El único logro de Liam fue que agitó la extremidad de la mujer un poco.

—Aceptable, pero sólo para sobresalir entre la basura— comentó ella con casualidad.

—¡Pues busca a alguien de tu talla y deja de meterte con la basura!— gruñó Liam, girando sobre sus pies y balanceando su otra garra de energía en un ataque a los ojos de la mujer.

Ella atrapó su muñeca con facilidad, pero antes de que pudiera torcerla las extremidades de Jorm se dispararon con el mismo objetivo, obligándola a alterar su postura.

Sin vergüenza alguna, Liam se lanzó a la mano que lo sujetaba firmemente y mordisqueó con todas sus fuerzas.

El resultado no fue lo que esperaba.

—¡♥Hnngh♥!— gimió ella de repente, confundiendo al shinobi.

Un segundo después, un puñetazo demoledor se clavó en su rostro y lo mandó a volar.

***************************************************  El Batimóvil rugió furiosamente al emerger fuera de los terrenos de la destruida propiedad Wayne.
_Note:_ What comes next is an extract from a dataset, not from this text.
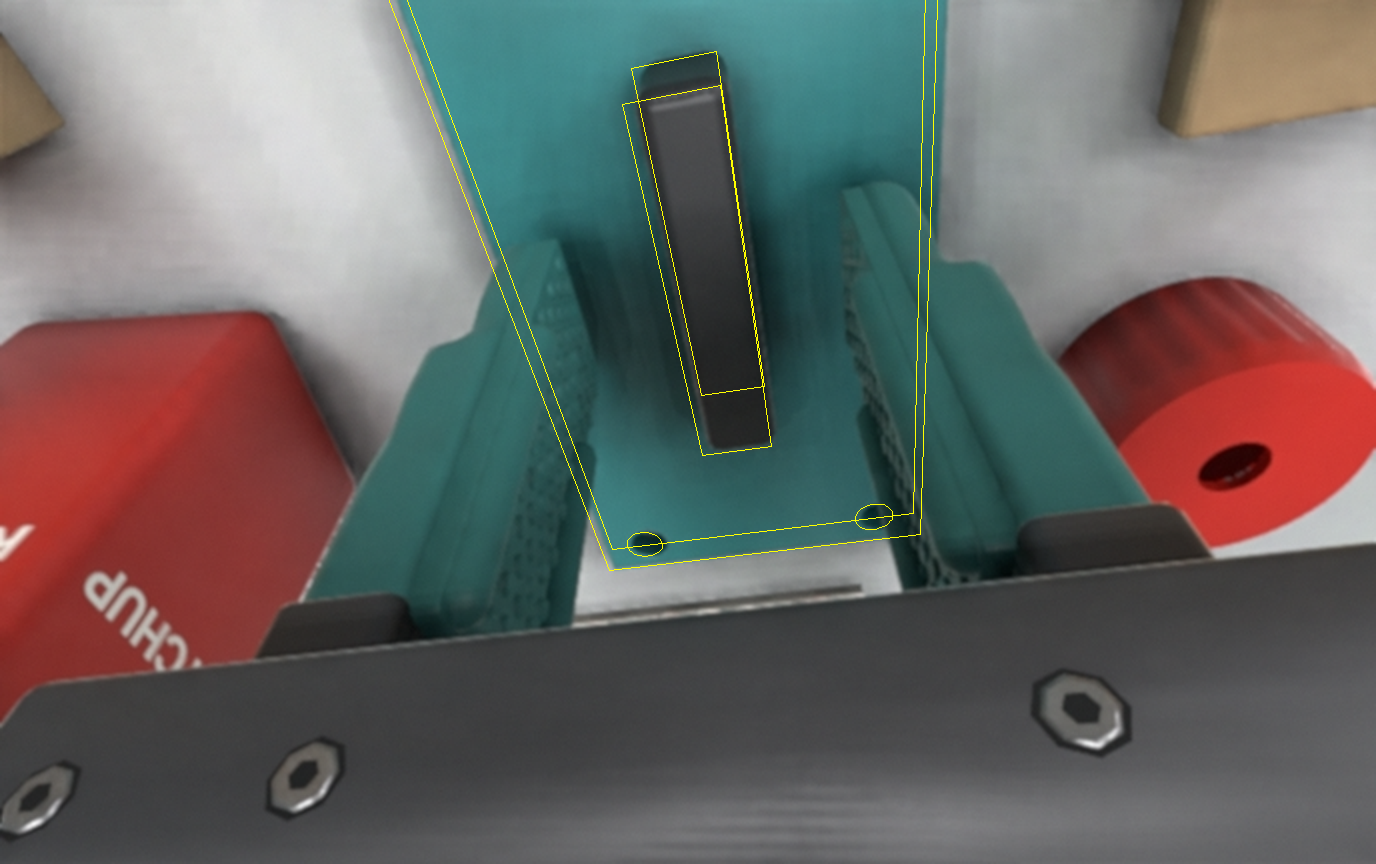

Nezu tecleaba furiosamente en una pantalla mientras Alfred conducía el enorme vehículo por las desordenadas calles de Gotham.

—Mayordomo, bájame aquí y huye.

Tengo cosas que hacer— instó la rata con su habitual tono plano.
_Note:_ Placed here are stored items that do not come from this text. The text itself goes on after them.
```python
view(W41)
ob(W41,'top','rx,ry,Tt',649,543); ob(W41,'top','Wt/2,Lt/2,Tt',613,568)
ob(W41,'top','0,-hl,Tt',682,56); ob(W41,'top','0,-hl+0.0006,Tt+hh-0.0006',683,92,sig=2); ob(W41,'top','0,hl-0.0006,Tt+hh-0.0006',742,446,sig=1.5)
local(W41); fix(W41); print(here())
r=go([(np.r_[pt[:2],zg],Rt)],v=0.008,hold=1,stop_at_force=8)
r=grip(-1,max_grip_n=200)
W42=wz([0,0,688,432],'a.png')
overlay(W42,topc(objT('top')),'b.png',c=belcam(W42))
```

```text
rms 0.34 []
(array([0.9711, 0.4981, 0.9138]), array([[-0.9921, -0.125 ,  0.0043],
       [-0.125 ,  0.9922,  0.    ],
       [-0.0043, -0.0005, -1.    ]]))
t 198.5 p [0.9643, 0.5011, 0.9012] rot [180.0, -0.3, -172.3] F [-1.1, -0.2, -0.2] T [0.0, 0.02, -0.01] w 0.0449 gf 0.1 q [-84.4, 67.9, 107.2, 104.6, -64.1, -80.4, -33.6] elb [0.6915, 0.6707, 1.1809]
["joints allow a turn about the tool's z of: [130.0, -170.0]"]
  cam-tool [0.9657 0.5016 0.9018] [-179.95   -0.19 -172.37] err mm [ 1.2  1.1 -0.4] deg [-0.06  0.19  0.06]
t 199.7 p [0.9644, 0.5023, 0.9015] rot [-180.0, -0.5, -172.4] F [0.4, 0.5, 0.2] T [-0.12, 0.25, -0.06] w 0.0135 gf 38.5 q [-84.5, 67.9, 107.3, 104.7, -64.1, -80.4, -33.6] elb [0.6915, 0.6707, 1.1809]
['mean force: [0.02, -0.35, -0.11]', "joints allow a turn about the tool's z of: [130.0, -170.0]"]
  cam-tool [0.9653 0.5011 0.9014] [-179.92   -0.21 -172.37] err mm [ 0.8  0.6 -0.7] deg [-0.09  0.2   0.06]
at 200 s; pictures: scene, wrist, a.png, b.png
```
Alfred le dirigió una mirada de reojo, su expresión impasible a pesar de la experiencia vivida hace poco.

—Con todo respeto Señor, dudo que usted pueda llegar muy lejos por su cuenta— comentó el hombre.

—Lo que haya sucedido sobre nuestras cabezas no fue una explosión.

He visto al Cerdo caer desde gran altura y ni él provocaría semejante alboroto.

Algo mucho más fuerte está ahí afuera y…

Tengo que estudiarlo para mi investigación.

—…

Como usted diga, Señor— Alfred asintió, sin comprar esa última parte.

Detuvo el Batimóvil y no protestó cuando Nezu despegó la pantalla junto a un montón de cables y una pieza de la consola antes de bajar.

La rata desplegó sus mecandritas y usó pequeños propulsores para impulsarse en el aire, escalando por la pared de un edificio a una velocidad decente.

Alcanzó el tejado y se puso a trabajar con las piezas que tenía, mientras explosiones se desataban al otro lado de la propiedad Wayne.

A Nezu no le costó deducir que había aparecido otro bastardo absurdamente poderoso y que Liam estaba recibiendo otra paliza unilateral.

Esta vez estaba dispuesto a echar una mano, a pesar de sus limitaciones actuales.

Se prometió a sí mismo que obligaría al mocoso a darle ese cuerpo prometido una vez que esto terminase.